In Search of Silence …
My soul yearns for silence. It is impossible to find. It is like seeking the enchantment of a forest or the raw beauty of a wilderness but making do with a park or a campground.
I spent many summers at my grandmother’s, deep in Siberia. She lived at the very edge of her village. It might be weeks before you see or hear an airplane. I knew the train schedule, which carried passengers and was not very long. No one, not even the village doctor, had a phone. There was no internet. Cars were scarce. A colored TV was a luxury, an event you told your neighbors about, and an excuse for the said neighbors to stop by for tea and marvel at the advanced piece of technology. My other set of grandparents still used a horse-and-carriage mode of transport. There was a sort of tranquility that seemed to have disappeared from the Western world— at least in daily life. And here I come to a material point— the daily life. I don’t want to wait until vacation, nor do I want to live my life the way contestants do on the Alone show. What I speak of should not be a sensation found in a reality show. I mean, we eat, sleep, and engage in all manner of activities on a daily basis. My life, much like most of you who are reading this and the majority of those who’ll never read a line of this post, is firmly tethered to what we call modern life with its deadlines, schedules, extracurricular children’s activities (God forbid we ‘underdevelop’ them), an ever-insistent presence of a screen with its beeping, notifications, and entertainment. The smaller the screen, the more convenient and, therefore, more addictive. My mind whirls to the days I could hide inside the currant bushes, lean against the cedar fence my grandfather built, and breathe the intoxicating, rich scent of dirt. It smelled of sweet fermentation and possibilities.
There was not a sound for hours, but what the wind made, playing with leaves and grass, the sound of bumble bees, which were nearly the size of my thumbs and seemed to adore the type of daisy flower my grandmother liked to grow in her flowerbeds. Only now, when it is utterly unattainable, do I appreciate the wholesomeness of my upbringing, and though I’m only in my forties, at the time, Siberia was not only a far-removed geography but also a time capsule removed even farther from the rest of the world. I often tell my children, “I was born in another century.” Little do they know that I mean so much more than simply saying I was born in the seventies. I was born when proper, majestic silence still existed. I didn’t have to look for it, wait for it, or plan for it. It didn’t get on my calendar, nor did I set an alarm for it. It was just there, no different from the sun, the moon, the wind. It was part of me and my thought processes. It allowed me to be me. I could, indeed, hear myself think. These days, even if I attempt to be “off the grid,” to pitch my phone for a day, the noise that lives in my head, created mainly by digital clutter, wouldn’t quiet. The ripple effects of our noisy lives last well beyond the point we’ve shut down devices. Our brain has become a device.

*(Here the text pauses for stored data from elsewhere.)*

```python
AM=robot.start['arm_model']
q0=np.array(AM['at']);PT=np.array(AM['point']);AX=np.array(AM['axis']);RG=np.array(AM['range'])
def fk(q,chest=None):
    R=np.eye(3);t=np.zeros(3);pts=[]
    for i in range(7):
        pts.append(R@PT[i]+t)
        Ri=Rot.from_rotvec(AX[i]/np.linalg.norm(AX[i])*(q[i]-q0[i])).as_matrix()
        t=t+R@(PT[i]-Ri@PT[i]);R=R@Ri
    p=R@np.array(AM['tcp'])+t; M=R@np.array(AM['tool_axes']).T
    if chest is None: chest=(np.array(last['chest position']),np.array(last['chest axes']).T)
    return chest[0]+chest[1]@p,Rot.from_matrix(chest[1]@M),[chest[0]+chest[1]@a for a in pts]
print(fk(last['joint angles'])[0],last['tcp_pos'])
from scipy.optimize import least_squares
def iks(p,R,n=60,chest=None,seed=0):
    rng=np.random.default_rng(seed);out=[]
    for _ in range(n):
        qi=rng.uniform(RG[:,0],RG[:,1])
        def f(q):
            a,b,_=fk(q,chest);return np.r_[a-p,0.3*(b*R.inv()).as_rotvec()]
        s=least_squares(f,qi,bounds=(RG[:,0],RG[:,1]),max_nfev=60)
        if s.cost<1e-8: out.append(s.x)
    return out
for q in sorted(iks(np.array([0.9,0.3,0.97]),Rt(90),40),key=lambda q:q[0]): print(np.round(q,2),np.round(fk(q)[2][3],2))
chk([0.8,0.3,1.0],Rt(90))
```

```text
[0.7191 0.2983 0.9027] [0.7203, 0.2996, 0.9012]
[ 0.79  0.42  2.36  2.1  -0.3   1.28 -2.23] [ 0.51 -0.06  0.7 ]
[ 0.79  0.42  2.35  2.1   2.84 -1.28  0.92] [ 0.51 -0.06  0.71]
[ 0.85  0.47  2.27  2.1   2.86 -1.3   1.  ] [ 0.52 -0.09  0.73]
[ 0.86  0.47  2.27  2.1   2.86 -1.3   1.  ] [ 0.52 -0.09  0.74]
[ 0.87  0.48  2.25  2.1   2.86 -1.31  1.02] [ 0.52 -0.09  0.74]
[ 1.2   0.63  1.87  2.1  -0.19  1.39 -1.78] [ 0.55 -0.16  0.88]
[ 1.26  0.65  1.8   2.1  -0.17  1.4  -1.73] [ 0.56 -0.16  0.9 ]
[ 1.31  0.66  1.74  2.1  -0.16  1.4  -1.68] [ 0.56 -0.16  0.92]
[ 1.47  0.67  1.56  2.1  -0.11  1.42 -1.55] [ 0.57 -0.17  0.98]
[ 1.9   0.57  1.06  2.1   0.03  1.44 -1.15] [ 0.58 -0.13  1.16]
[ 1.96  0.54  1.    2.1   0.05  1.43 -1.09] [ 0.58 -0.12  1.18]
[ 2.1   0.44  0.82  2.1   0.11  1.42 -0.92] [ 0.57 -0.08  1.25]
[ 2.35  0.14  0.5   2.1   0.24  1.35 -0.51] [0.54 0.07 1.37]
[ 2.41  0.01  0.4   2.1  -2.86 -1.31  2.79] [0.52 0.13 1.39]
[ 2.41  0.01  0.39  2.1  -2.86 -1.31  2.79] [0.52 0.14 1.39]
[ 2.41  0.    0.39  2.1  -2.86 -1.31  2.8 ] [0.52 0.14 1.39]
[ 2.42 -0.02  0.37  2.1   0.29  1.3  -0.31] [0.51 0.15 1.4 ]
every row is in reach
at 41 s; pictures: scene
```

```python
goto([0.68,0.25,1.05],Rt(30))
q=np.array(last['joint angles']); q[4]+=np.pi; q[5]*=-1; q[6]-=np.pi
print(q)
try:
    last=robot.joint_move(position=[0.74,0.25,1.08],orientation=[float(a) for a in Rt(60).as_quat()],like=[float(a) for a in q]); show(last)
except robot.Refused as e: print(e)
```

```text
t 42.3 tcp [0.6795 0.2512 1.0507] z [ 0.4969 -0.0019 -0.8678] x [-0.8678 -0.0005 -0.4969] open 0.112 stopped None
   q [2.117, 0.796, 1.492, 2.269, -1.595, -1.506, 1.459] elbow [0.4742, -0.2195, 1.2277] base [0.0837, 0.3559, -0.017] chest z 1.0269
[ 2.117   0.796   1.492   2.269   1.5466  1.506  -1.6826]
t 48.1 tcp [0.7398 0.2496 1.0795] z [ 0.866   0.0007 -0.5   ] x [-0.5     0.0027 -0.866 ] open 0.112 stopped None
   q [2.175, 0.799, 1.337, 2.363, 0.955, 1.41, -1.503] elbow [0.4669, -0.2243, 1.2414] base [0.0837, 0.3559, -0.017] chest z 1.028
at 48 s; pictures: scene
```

Still, I make an effort, striving to find the sort of silence, the kind of quiet I remember. I take myself for a walk in the early hours of the morning, usually in the “’tween times,” when day and night kiss each other in passing, and neither owns the space. The world is never quiet, but it is slower in the morning, the songbirds are louder, and the nocturnal creatures are just trying to make themselves scarce. I stand in my flowerbeds, close my eyes, and touch the plants.
This lack of silence tends to sever human connections, which is the greatest tragedy of all. You know that feeling when things have slowed down enough, and you feel like you have time to think and reflect on the conversation you had with your child, spouse, friend, or neighbor? You are suddenly struck by the ‘aha’ moment—‘Oh, that’s what they meant,’ you say. You know, that space where you allow your thoughts to come loose so that you can untangle them without the demands of anything or anyone on your person; that space where you could finally freely stop playing Scarlett O’Hara saying, ‘I’ll think about it tomorrow;’ that space where your brain is free and empty enough to laser focus on someone’s face, voice and truly see and hear them.
No, I haven’t found it yet, but I get closer, some days closer than others. I refuse to think this true quiet had gone extinct. I look for it daily as I need it daily to stay sane and genuinely human. Perhaps it looks for me as well. For now, I shall be content to meet it in passing as the storm rages around us.